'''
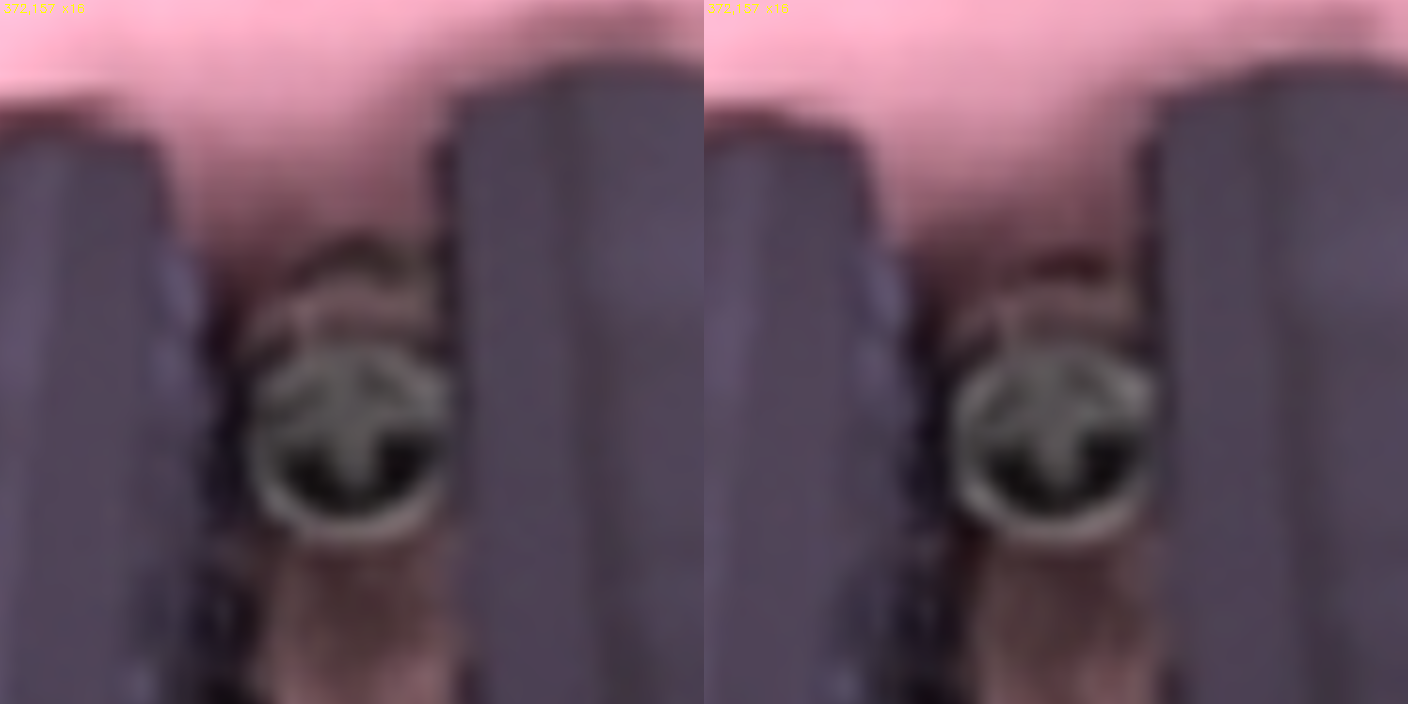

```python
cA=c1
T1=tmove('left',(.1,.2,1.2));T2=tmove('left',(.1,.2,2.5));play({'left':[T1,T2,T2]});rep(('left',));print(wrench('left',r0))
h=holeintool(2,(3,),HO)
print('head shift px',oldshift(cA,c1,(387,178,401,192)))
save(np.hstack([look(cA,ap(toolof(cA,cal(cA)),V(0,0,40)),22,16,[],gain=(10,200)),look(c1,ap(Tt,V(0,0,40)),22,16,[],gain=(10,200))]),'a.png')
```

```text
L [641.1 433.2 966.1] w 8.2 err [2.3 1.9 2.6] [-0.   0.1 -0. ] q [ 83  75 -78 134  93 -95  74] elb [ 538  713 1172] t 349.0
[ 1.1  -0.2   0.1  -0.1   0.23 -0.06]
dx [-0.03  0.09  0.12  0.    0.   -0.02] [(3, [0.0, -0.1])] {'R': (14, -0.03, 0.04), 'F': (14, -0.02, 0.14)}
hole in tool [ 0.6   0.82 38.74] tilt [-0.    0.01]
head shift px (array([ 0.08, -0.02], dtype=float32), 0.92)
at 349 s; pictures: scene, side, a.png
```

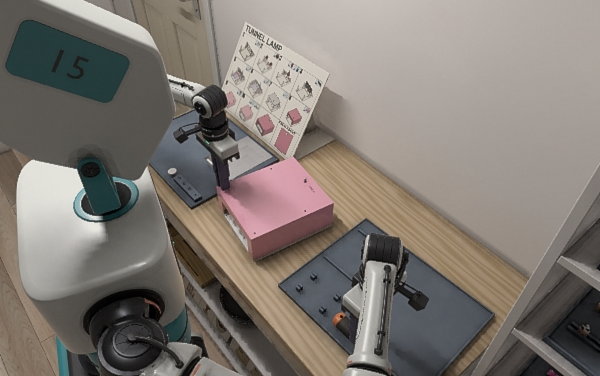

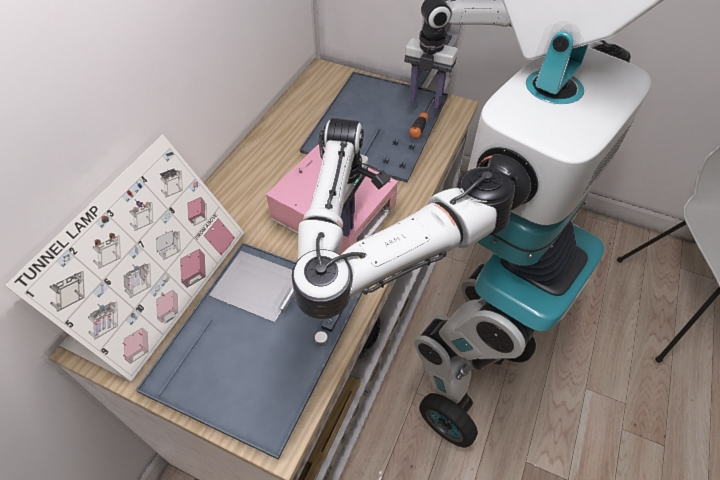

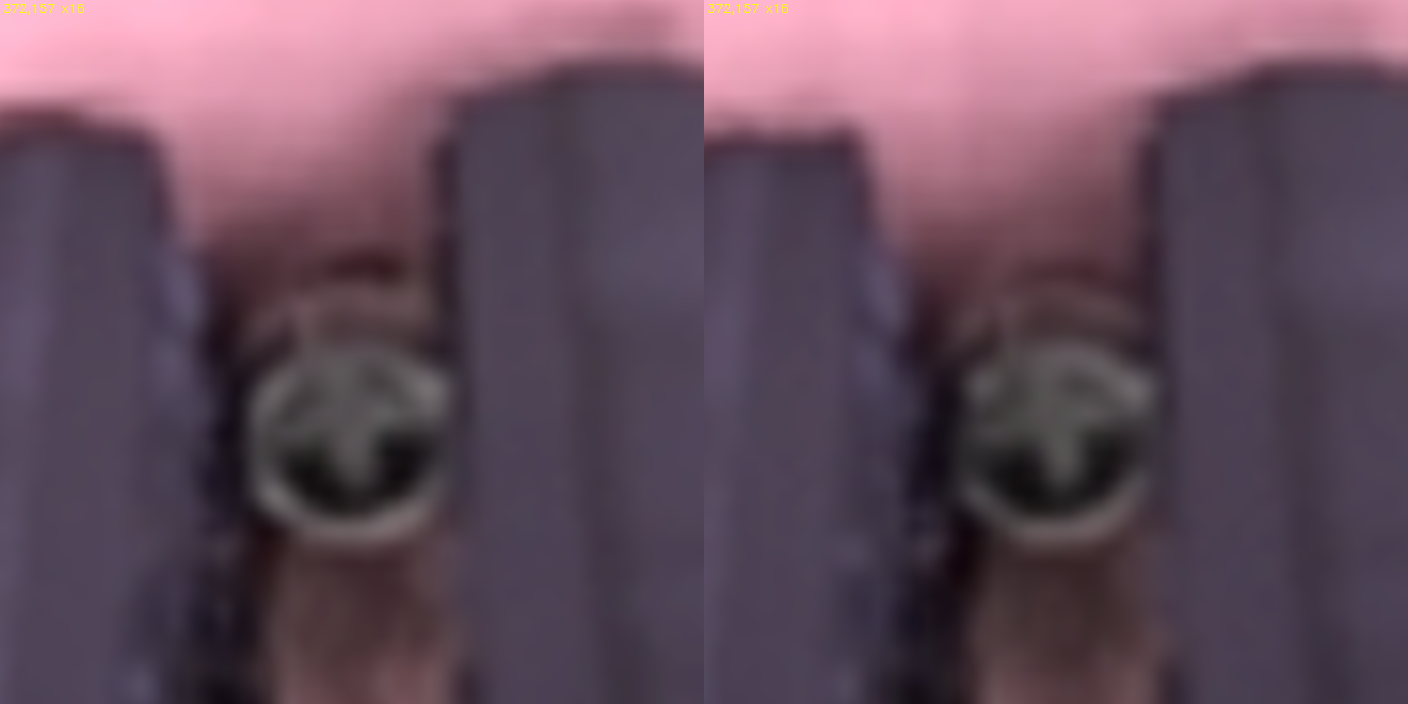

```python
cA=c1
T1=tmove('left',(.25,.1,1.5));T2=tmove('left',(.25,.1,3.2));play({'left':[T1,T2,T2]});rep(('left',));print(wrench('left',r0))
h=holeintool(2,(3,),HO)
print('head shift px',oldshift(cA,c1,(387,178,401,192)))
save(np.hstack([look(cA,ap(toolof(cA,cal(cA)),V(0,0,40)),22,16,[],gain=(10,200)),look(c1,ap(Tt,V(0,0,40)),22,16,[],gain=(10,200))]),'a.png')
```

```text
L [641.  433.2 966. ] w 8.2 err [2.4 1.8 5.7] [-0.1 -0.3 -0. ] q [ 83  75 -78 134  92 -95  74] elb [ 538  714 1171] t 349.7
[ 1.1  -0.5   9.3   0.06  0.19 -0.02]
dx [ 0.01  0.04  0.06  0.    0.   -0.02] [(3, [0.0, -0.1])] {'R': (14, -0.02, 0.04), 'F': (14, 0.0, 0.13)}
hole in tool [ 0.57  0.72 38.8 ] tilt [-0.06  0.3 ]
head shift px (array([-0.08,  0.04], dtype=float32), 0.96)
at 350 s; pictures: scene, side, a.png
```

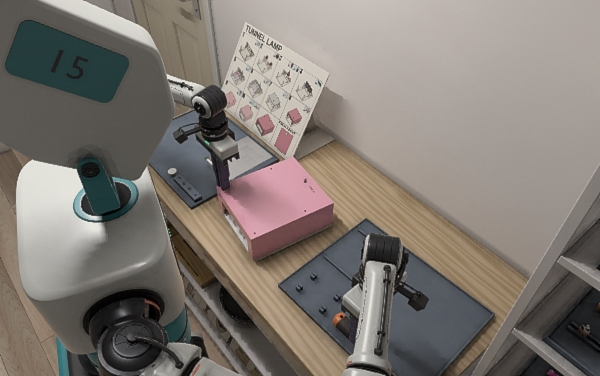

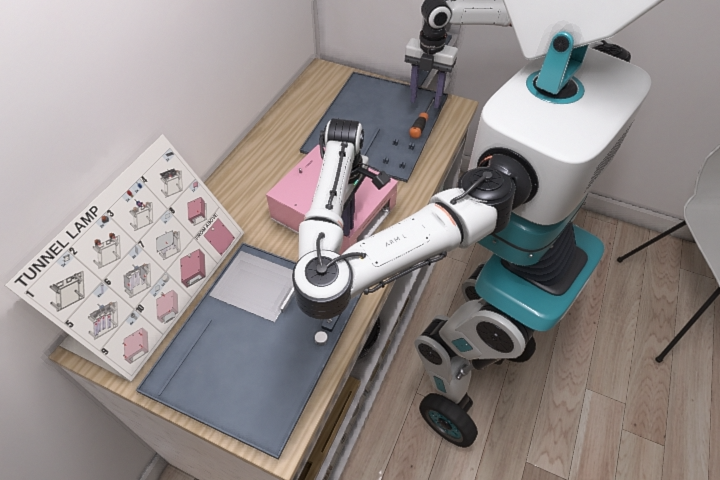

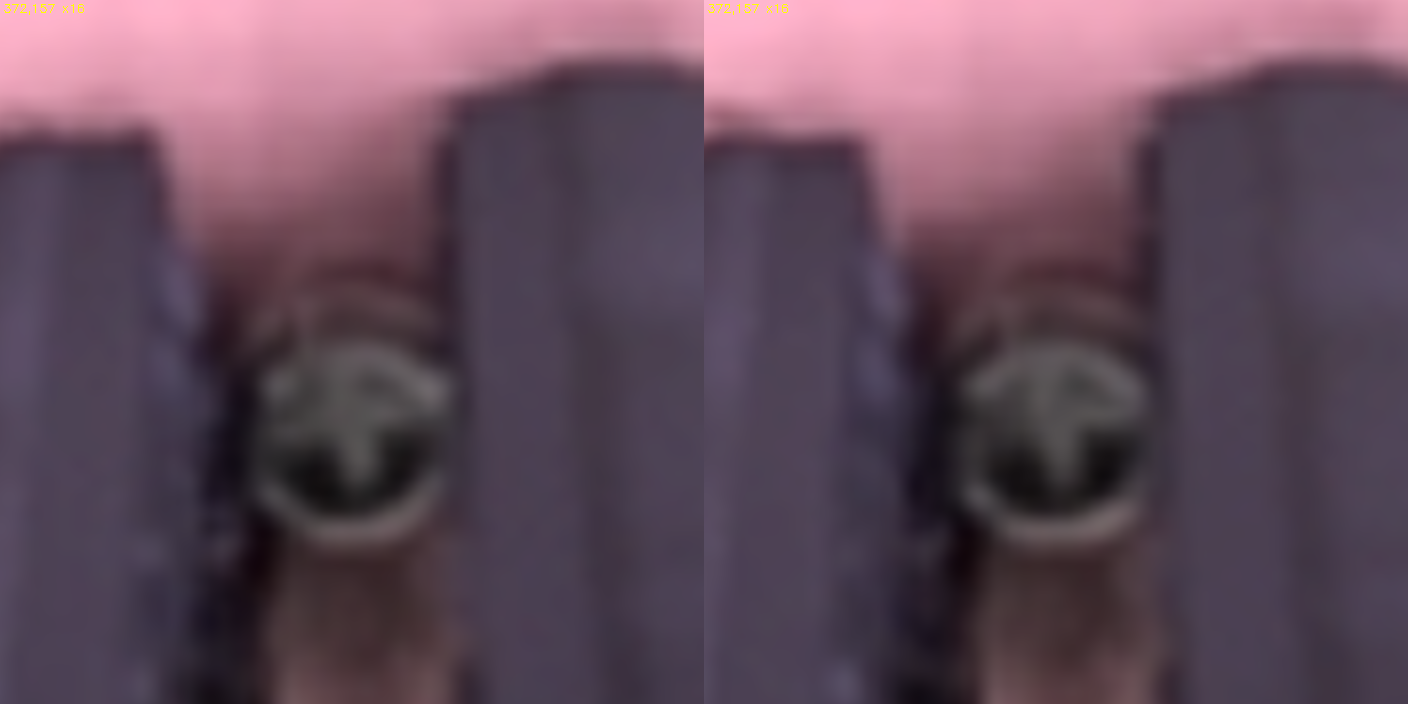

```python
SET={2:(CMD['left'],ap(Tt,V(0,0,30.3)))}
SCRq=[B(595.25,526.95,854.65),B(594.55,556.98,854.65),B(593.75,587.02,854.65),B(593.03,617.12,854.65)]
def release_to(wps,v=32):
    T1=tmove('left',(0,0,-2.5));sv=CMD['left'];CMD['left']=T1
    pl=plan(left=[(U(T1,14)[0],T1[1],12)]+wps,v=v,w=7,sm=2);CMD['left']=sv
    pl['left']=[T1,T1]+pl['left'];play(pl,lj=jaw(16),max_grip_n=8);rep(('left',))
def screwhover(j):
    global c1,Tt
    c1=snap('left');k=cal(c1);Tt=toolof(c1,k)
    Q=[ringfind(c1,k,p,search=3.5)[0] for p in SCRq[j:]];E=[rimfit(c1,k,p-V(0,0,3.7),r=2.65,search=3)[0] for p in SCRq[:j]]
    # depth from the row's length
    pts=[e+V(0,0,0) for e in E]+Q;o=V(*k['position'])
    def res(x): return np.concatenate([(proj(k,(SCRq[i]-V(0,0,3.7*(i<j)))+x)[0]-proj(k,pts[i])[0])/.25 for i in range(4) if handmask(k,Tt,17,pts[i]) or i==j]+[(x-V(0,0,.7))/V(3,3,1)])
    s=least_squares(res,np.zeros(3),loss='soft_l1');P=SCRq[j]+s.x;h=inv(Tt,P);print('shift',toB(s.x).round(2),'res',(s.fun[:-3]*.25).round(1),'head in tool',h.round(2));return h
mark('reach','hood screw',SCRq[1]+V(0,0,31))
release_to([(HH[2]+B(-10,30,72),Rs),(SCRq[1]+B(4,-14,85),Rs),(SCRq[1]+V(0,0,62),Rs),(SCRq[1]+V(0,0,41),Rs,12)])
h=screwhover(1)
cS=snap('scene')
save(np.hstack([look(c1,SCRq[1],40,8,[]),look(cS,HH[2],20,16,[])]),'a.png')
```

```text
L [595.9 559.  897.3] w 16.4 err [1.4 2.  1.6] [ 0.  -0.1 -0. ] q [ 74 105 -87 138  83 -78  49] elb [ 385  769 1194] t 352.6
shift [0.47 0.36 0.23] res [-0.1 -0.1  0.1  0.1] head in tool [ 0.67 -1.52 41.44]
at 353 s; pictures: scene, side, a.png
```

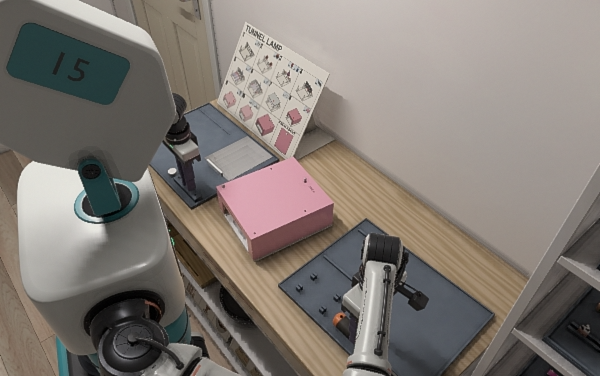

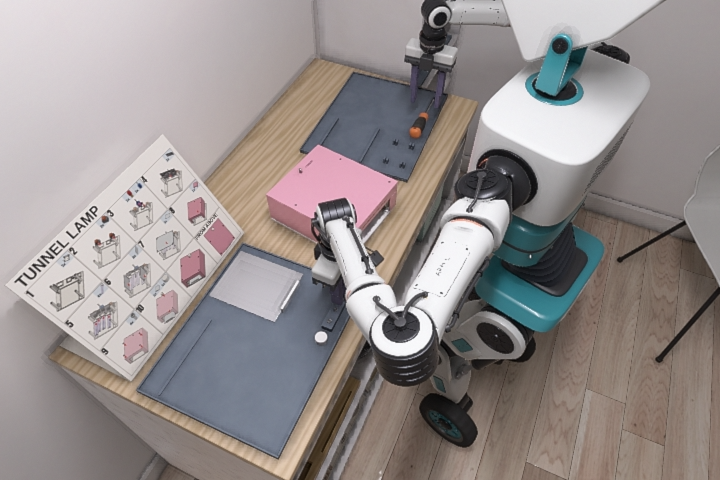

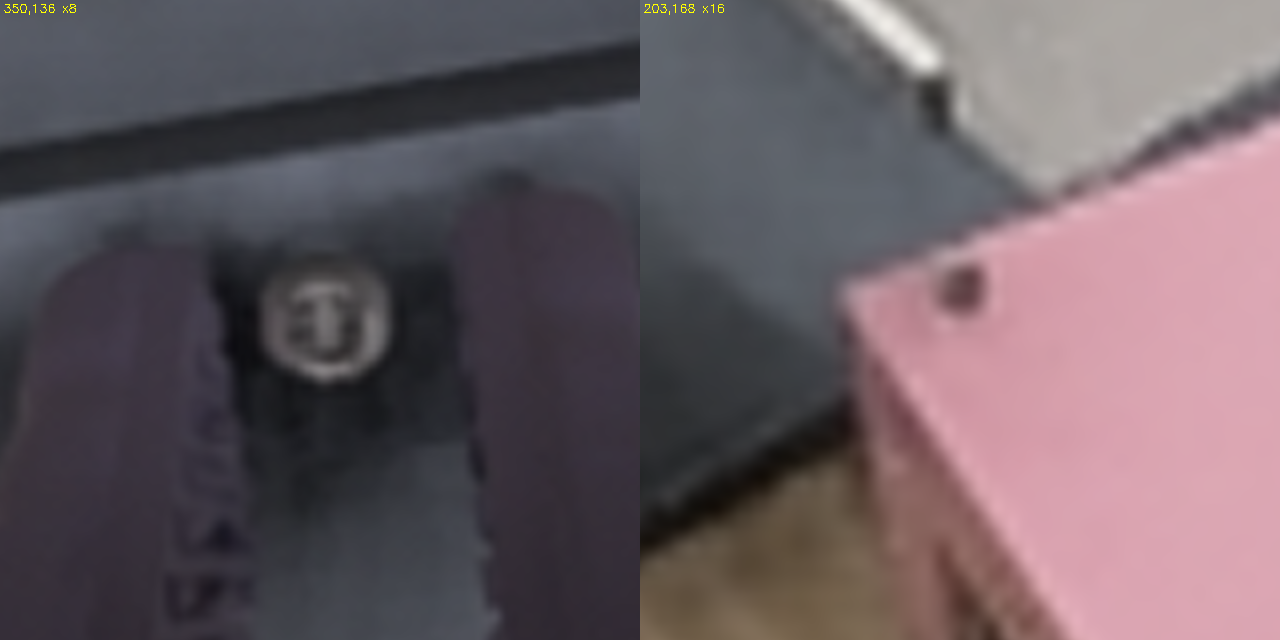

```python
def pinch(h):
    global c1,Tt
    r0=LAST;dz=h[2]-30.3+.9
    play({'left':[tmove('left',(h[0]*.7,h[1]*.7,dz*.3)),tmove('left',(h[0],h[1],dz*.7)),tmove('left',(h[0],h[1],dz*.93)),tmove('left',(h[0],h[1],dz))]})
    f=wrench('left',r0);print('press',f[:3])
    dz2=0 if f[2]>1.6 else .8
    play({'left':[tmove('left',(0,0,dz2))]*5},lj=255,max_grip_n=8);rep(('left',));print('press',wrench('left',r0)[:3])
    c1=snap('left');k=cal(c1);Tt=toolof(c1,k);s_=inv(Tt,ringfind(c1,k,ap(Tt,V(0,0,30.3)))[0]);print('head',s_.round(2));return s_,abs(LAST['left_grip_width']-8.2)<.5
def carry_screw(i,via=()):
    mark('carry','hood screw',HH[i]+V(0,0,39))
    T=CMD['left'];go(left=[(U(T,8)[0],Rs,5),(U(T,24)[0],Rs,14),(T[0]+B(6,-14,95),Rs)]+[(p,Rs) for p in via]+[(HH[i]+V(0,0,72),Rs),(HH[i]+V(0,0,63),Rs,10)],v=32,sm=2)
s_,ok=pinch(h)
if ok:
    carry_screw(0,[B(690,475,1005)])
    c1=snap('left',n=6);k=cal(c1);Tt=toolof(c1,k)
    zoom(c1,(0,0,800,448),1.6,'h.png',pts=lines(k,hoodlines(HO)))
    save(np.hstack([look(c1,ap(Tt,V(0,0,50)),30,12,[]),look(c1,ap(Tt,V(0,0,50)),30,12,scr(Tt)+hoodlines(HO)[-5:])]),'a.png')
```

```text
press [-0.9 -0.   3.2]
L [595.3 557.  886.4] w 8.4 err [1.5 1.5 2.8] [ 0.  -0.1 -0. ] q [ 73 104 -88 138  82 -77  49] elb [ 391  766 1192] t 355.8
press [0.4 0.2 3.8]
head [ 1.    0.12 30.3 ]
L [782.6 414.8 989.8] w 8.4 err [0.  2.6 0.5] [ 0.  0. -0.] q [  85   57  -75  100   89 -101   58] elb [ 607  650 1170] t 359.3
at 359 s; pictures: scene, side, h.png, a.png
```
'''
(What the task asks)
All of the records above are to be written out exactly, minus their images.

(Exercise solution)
```python
cA=c1
T1=tmove('left',(.1,.2,1.2));T2=tmove('left',(.1,.2,2.5));play({'left':[T1,T2,T2]});rep(('left',));print(wrench('left',r0))
h=holeintool(2,(3,),HO)
print('head shift px',oldshift(cA,c1,(387,178,401,192)))
save(np.hstack([look(cA,ap(toolof(cA,cal(cA)),V(0,0,40)),22,16,[],gain=(10,200)),look(c1,ap(Tt,V(0,0,40)),22,16,[],gain=(10,200))]),'a.png')
```

```text
L [641.1 433.2 966.1] w 8.2 err [2.3 1.9 2.6] [-0.   0.1 -0. ] q [ 83  75 -78 134  93 -95  74] elb [ 538  713 1172] t 349.0
[ 1.1  -0.2   0.1  -0.1   0.23 -0.06]
dx [-0.03  0.09  0.12  0.    0.   -0.02] [(3, [0.0, -0.1])] {'R': (14, -0.03, 0.04), 'F': (14, -0.02, 0.14)}
hole in tool [ 0.6   0.82 38.74] tilt [-0.    0.01]
head shift px (array([ 0.08, -0.02], dtype=float32), 0.92)
at 349 s; pictures: scene, side, a.png
```




```python
cA=c1
T1=tmove('left',(.25,.1,1.5));T2=tmove('left',(.25,.1,3.2));play({'left':[T1,T2,T2]});rep(('left',));print(wrench('left',r0))
h=holeintool(2,(3,),HO)
print('head shift px',oldshift(cA,c1,(387,178,401,192)))
save(np.hstack([look(cA,ap(toolof(cA,cal(cA)),V(0,0,40)),22,16,[],gain=(10,200)),look(c1,ap(Tt,V(0,0,40)),22,16,[],gain=(10,200))]),'a.png')
```

```text
L [641.  433.2 966. ] w 8.2 err [2.4 1.8 5.7] [-0.1 -0.3 -0. ] q [ 83  75 -78 134  92 -95  74] elb [ 538  714 1171] t 349.7
[ 1.1  -0.5   9.3   0.06  0.19 -0.02]
dx [ 0.01  0.04  0.06  0.    0.   -0.02] [(3, [0.0, -0.1])] {'R': (14, -0.02, 0.04), 'F': (14, 0.0, 0.13)}
hole in tool [ 0.57  0.72 38.8 ] tilt [-0.06  0.3 ]
head shift px (array([-0.08,  0.04], dtype=float32), 0.96)
at 350 s; pictures: scene, side, a.png
```




```python
SET={2:(CMD['left'],ap(Tt,V(0,0,30.3)))}
SCRq=[B(595.25,526.95,854.65),B(594.55,556.98,854.65),B(593.75,587.02,854.65),B(593.03,617.12,854.65)]
def release_to(wps,v=32):
    T1=tmove('left',(0,0,-2.5));sv=CMD['left'];CMD['left']=T1
    pl=plan(left=[(U(T1,14)[0],T1[1],12)]+wps,v=v,w=7,sm=2);CMD['left']=sv
    pl['left']=[T1,T1]+pl['left'];play(pl,lj=jaw(16),max_grip_n=8);rep(('left',))
def screwhover(j):
    global c1,Tt
    c1=snap('left');k=cal(c1);Tt=toolof(c1,k)
    Q=[ringfind(c1,k,p,search=3.5)[0] for p in SCRq[j:]];E=[rimfit(c1,k,p-V(0,0,3.7),r=2.65,search=3)[0] for p in SCRq[:j]]
    # depth from the row's length
    pts=[e+V(0,0,0) for e in E]+Q;o=V(*k['position'])
    def res(x): return np.concatenate([(proj(k,(SCRq[i]-V(0,0,3.7*(i<j)))+x)[0]-proj(k,pts[i])[0])/.25 for i in range(4) if handmask(k,Tt,17,pts[i]) or i==j]+[(x-V(0,0,.7))/V(3,3,1)])
    s=least_squares(res,np.zeros(3),loss='soft_l1');P=SCRq[j]+s.x;h=inv(Tt,P);print('shift',toB(s.x).round(2),'res',(s.fun[:-3]*.25).round(1),'head in tool',h.round(2));return h
mark('reach','hood screw',SCRq[1]+V(0,0,31))
release_to([(HH[2]+B(-10,30,72),Rs),(SCRq[1]+B(4,-14,85),Rs),(SCRq[1]+V(0,0,62),Rs),(SCRq[1]+V(0,0,41),Rs,12)])
h=screwhover(1)
cS=snap('scene')
save(np.hstack([look(c1,SCRq[1],40,8,[]),look(cS,HH[2],20,16,[])]),'a.png')
```

```text
L [595.9 559.  897.3] w 16.4 err [1.4 2.  1.6] [ 0.  -0.1 -0. ] q [ 74 105 -87 138  83 -78  49] elb [ 385  769 1194] t 352.6
shift [0.47 0.36 0.23] res [-0.1 -0.1  0.1  0.1] head in tool [ 0.67 -1.52 41.44]
at 353 s; pictures: scene, side, a.png
```




```python
def pinch(h):
    global c1,Tt
    r0=LAST;dz=h[2]-30.3+.9
    play({'left':[tmove('left',(h[0]*.7,h[1]*.7,dz*.3)),tmove('left',(h[0],h[1],dz*.7)),tmove('left',(h[0],h[1],dz*.93)),tmove('left',(h[0],h[1],dz))]})
    f=wrench('left',r0);print('press',f[:3])
    dz2=0 if f[2]>1.6 else .8
    play({'left':[tmove('left',(0,0,dz2))]*5},lj=255,max_grip_n=8);rep(('left',));print('press',wrench('left',r0)[:3])
    c1=snap('left');k=cal(c1);Tt=toolof(c1,k);s_=inv(Tt,ringfind(c1,k,ap(Tt,V(0,0,30.3)))[0]);print('head',s_.round(2));return s_,abs(LAST['left_grip_width']-8.2)<.5
def carry_screw(i,via=()):
    mark('carry','hood screw',HH[i]+V(0,0,39))
    T=CMD['left'];go(left=[(U(T,8)[0],Rs,5),(U(T,24)[0],Rs,14),(T[0]+B(6,-14,95),Rs)]+[(p,Rs) for p in via]+[(HH[i]+V(0,0,72),Rs),(HH[i]+V(0,0,63),Rs,10)],v=32,sm=2)
s_,ok=pinch(h)
if ok:
    carry_screw(0,[B(690,475,1005)])
    c1=snap('left',n=6);k=cal(c1);Tt=toolof(c1,k)
    zoom(c1,(0,0,800,448),1.6,'h.png',pts=lines(k,hoodlines(HO)))
    save(np.hstack([look(c1,ap(Tt,V(0,0,50)),30,12,[]),look(c1,ap(Tt,V(0,0,50)),30,12,scr(Tt)+hoodlines(HO)[-5:])]),'a.png')
```

```text
press [-0.9 -0.   3.2]
L [595.3 557.  886.4] w 8.4 err [1.5 1.5 2.8] [ 0.  -0.1 -0. ] q [ 73 104 -88 138  82 -77  49] elb [ 391  766 1192] t 355.8
press [0.4 0.2 3.8]
head [ 1.    0.12 30.3 ]
L [782.6 414.8 989.8] w 8.4 err [0.  2.6 0.5] [ 0.  0. -0.] q [  85   57  -75  100   89 -101   58] elb [ 607  650 1170] t 359.3
at 359 s; pictures: scene, side, h.png, a.png
```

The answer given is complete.